Paman korban mengaku bahwa kesepakatan damai dianggap tidak memikirkan kondisi korban dan seolah menyepelekan hak korban.

“Bukan perdamaian yang ada, malah timbul kejanggalan. Makanya kita ingin mencari keadilan untuk korban,” ucapnya dengan nada tegas.

Kanit PPA Reskrim Polres Lebak, IPDA Sutrisno, membenarkan kehadiran keluarga korban dan mengatakan bahwa korban beserta kedua orangtuanya tengah dimintai keterangan oleh pihaknya. Setelah mendapatkan keterangan, Unit PPA Polres Lebak akan melakukan pendalaman dan memanggil saksi-saksi terkait untuk dimintai keterangan atas kasus tersebut.

“Penanganan perkaranya saat ini sudah ditangani oleh Unit PPA satreskrim Polres Lebak. Sekarang Prosesnya masih penyelidikan,” tandasnya.

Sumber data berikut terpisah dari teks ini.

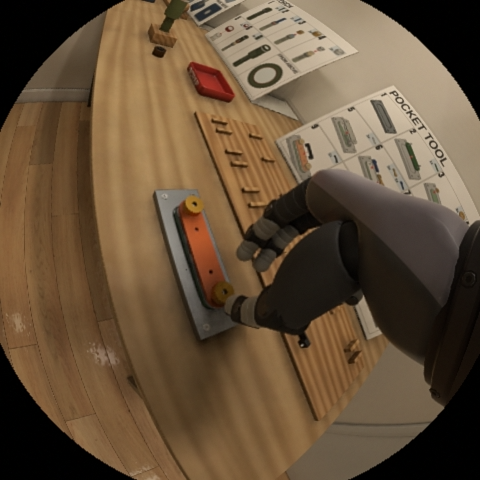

Pegiat PATTIRO Banten, Martina Nursaprudianti, menekankan pentingnya penegakan hukum dan keadilan bagi korban kasus kekerasan seksual, terutama dalam kasus kekerasan seksual terhadap anak. Ia menyayangkan penyelesaian kasus secara damai yang tidak memberikan keadilan bagi korban dan menyepelekan hak korban. Martina juga menekankan perlunya penerapan UU Perlindungan Anak dan KUHP dengan tegas dan adil dalam menangani kasus kekerasan seksual terhadap anak. Baginya, keadilan bagi korban harus selalu diprioritaskan untuk memperoleh pembelajaran bagi pelaku dan masyarakat sekitar.

“Dalam kasus kekerasan seksual terhadap anak, menyelesaikan kasus secara damai tanpa adanya pengadilan dapat memberikan dampak yang buruk bagi korban, karena tidak dapat menjamin keadilan dan hanya memperkuat budaya perempuan sebagai objek dan menindas martabat perempuan itu sendiri,” ujarnya.

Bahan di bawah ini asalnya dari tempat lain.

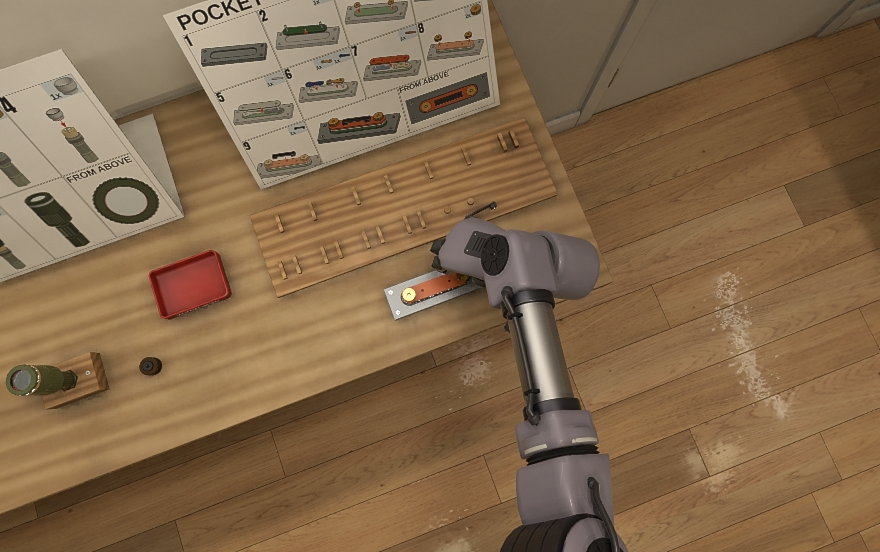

Menurutnya, korban harus selalu didampingi dan mendapat hak-haknya sesuai aturan yang berlaku. Peran masyarakat dan lembaga negara harus sama-sama menjaga dan memperjuangkan hak-hak korban kekerasan, dalam kasus ini anak-anak.
“Harus ada upaya-upaya preventif dan intervensi terintegrasi untuk mengakhiri kekerasan terhadap anak, khususnya kekerasan seksual yang kerap kali dianggap sebagai masalah pribadi atau keluarga dan tidak diberikan perhatian serius,” jelasnya.

Ia mengimbau agar masyarakat harus saling peduli dan bertanggung jawab dalam mencegah terjadinya kekerasan seksual, membantu korban, dan memberdayakan korban menjadi kuat.

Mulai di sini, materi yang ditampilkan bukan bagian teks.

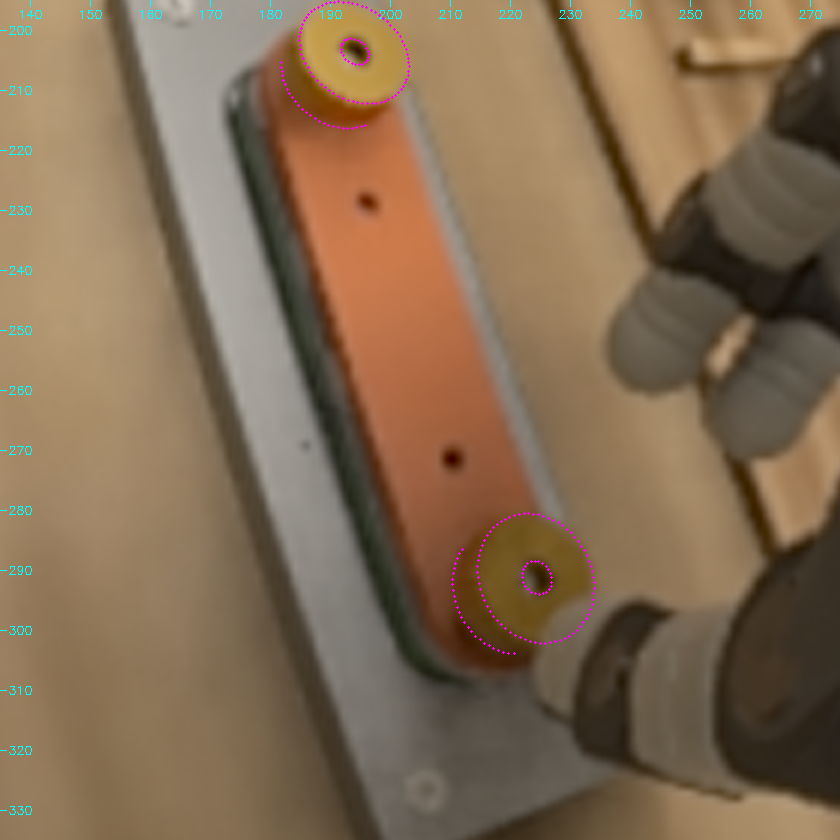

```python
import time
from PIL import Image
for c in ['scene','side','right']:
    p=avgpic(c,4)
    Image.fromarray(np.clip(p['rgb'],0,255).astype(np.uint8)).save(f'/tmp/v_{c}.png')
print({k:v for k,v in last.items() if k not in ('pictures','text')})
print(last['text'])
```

“Semoga kasus ini dapat segera ditangani dengan baik dan memberikan keadilan bagi korban,” tandasnya.

Sebelumnya, Kabid Perlindungan Anak, Dinas Pemberdayaan Perempuan Perlindungan Anak dan Pengendalian Penduduk -KB (DP3AP2KB) Kabupaten Lebak, Lela Nurlela Hasani, menyayangkan penyelesaian secara damai yang dianggap tidak memberikan keadilan bagi korban. Ia mengatakan bahwa keputusan tersebut bukanlah keputusan terbaik bagi anak apalagi sebagai korban. Menurutnya, tindak kekerasan harus selalu dilaporkan dan diproses secara hukum agar tidak ada lagi korban yang tidak mendapatkan keadilan.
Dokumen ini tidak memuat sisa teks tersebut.